Uses Plotly Express for convenient faceting and animation with automatic styling. For simple plots without faceting, can optionally add to an existing figure.
Parameters:
Name | Type | Description | Default |
---|---|---|---|
data | DataFrame | DataArray | Dataset | A DataFrame or xarray DataArray/Dataset to plot. | required |
mode | Literal['stacked_bar', 'line', 'area', 'grouped_bar'] | The plotting mode. Use 'stacked_bar' for stacked bar charts, 'line' for lines, 'area' for stacked area charts, or 'grouped_bar' for grouped bar charts. | 'stacked_bar' |
colors | ColorType | Color specification (colormap, list, or dict mapping labels to colors). | 'viridis' |
title | str | The main title of the plot. | '' |
ylabel | str | The label for the y-axis. | '' |
xlabel | str | The label for the x-axis. | 'Time in h' |
fig | Figure | None | A Plotly figure object to plot on (only for simple plots without faceting). If not provided, a new figure will be created. | None |
facet_by | str | list[str] | None | Dimension(s) to create facets for. Creates a subplot grid. Can be a single dimension name or list of dimensions (max 2 for facet_row and facet_col). If the dimension doesn't exist in the data, it will be silently ignored. | None |
animate_by | str | None | Dimension to animate over. Creates animation frames. If the dimension doesn't exist in the data, it will be silently ignored. | None |
facet_cols | int | Number of columns in the facet grid (used when facet_by is single dimension). | 3 |
shared_yaxes | bool | Whether subplots share y-axes. | True |
shared_xaxes | bool | Whether subplots share x-axes. | True |
Returns:
Type | Description |
---|---|
Figure | A Plotly figure object containing the faceted/animated plot. |
Examples:
Simple plot:
Facet by scenario:
Animate by period:
Facet and animate:
with_matplotlib ¶
with_matplotlib(data: DataFrame, mode: Literal['stacked_bar', 'line'] = 'stacked_bar', colors: ColorType = 'viridis', title: str = '', ylabel: str = '', xlabel: str = 'Time in h', figsize: tuple[int, int] = (12, 6), fig: Figure | None = None, ax: Axes | None = None) -> tuple[plt.Figure, plt.Axes]
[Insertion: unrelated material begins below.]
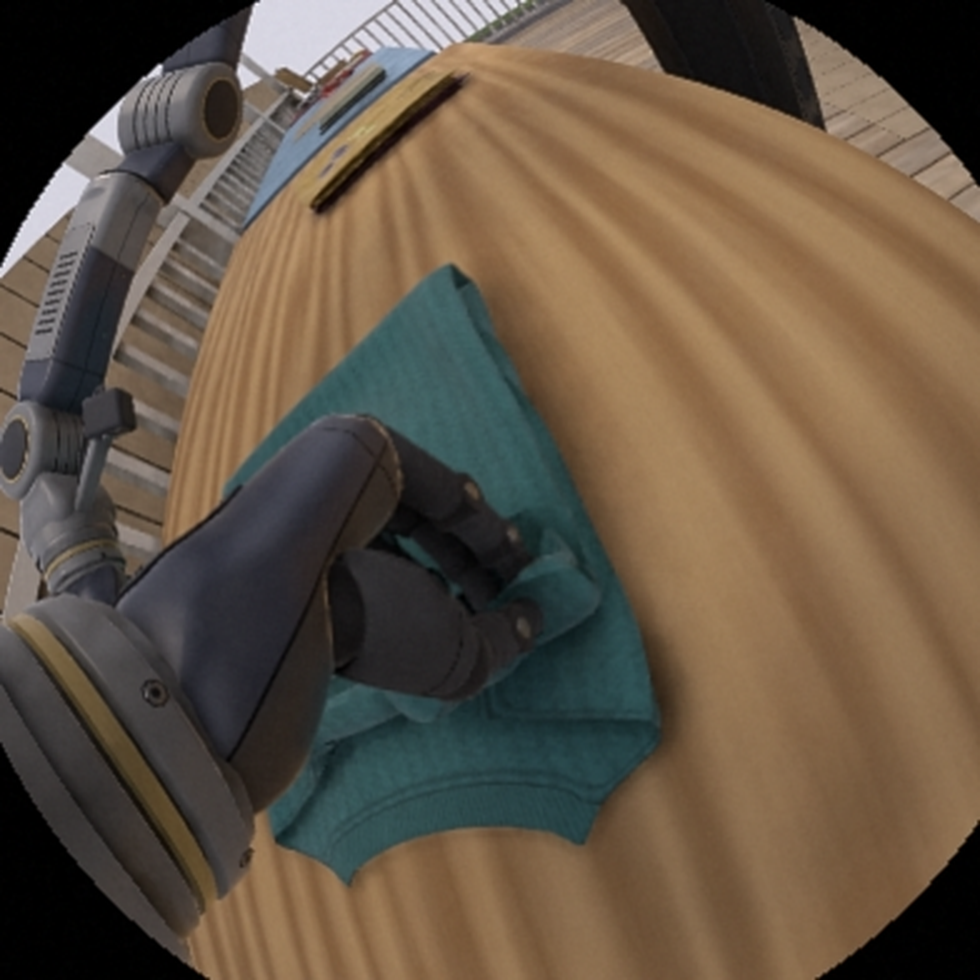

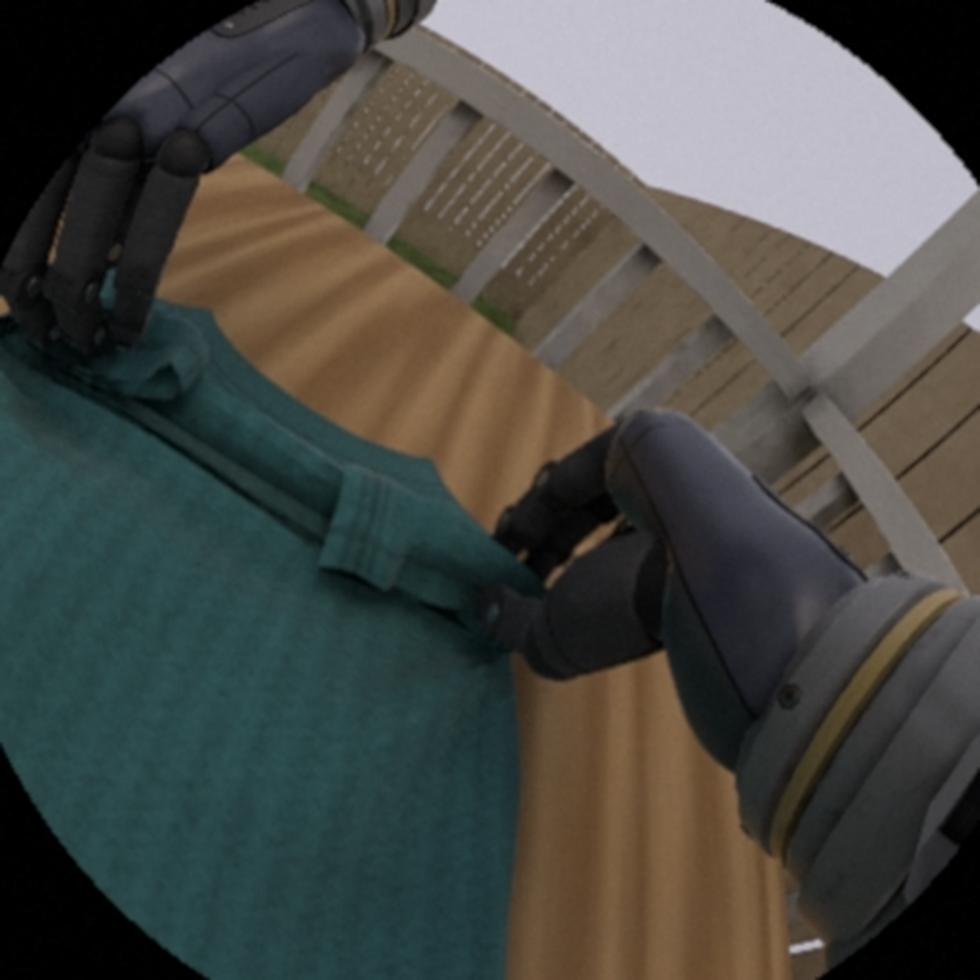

Plot a DataFrame with Matplotlib using stacked bars or stepped lines.
Parameters:
Name | Type | Description | Default |
---|---|---|---|
data | DataFrame | A DataFrame containing the data to plot. The index should represent time (e.g., hours), and each column represents a separate data series. | required |
mode | Literal['stacked_bar', 'line'] | Plotting mode. Use 'stacked_bar' for stacked bar charts or 'line' for stepped lines. | 'stacked_bar' |
colors | ColorType | Color specification, can be: - A string with a colormap name (e.g., 'viridis', 'plasma') - A list of color strings (e.g., ['#ff0000', '#00ff00']) - A dictionary mapping column names to colors (e.g., {'Column1': '#ff0000'}) | 'viridis' |
title | str | The title of the plot. | '' |
ylabel | str | The ylabel of the plot. | '' |
xlabel | str | The xlabel of the plot. | 'Time in h' |
figsize | tuple[int, int] | Specify the size of the figure | (12, 6) |
fig | Figure | None | A Matplotlib figure object to plot on. If not provided, a new figure will be created. | None |
ax | Axes | None | A Matplotlib axes object to plot on. If not provided, a new axes will be created. | None |
Returns:
Type | Description |
---|---|
tuple[Figure, Axes] | A tuple containing the Matplotlib figure and axes objects used for the plot. |
Notes
- If
mode
is 'stacked_bar', bars are stacked for both positive and negative values. Negative values are stacked separately without extra labels in the legend. - If
mode
is 'line', stepped lines are drawn for each data series.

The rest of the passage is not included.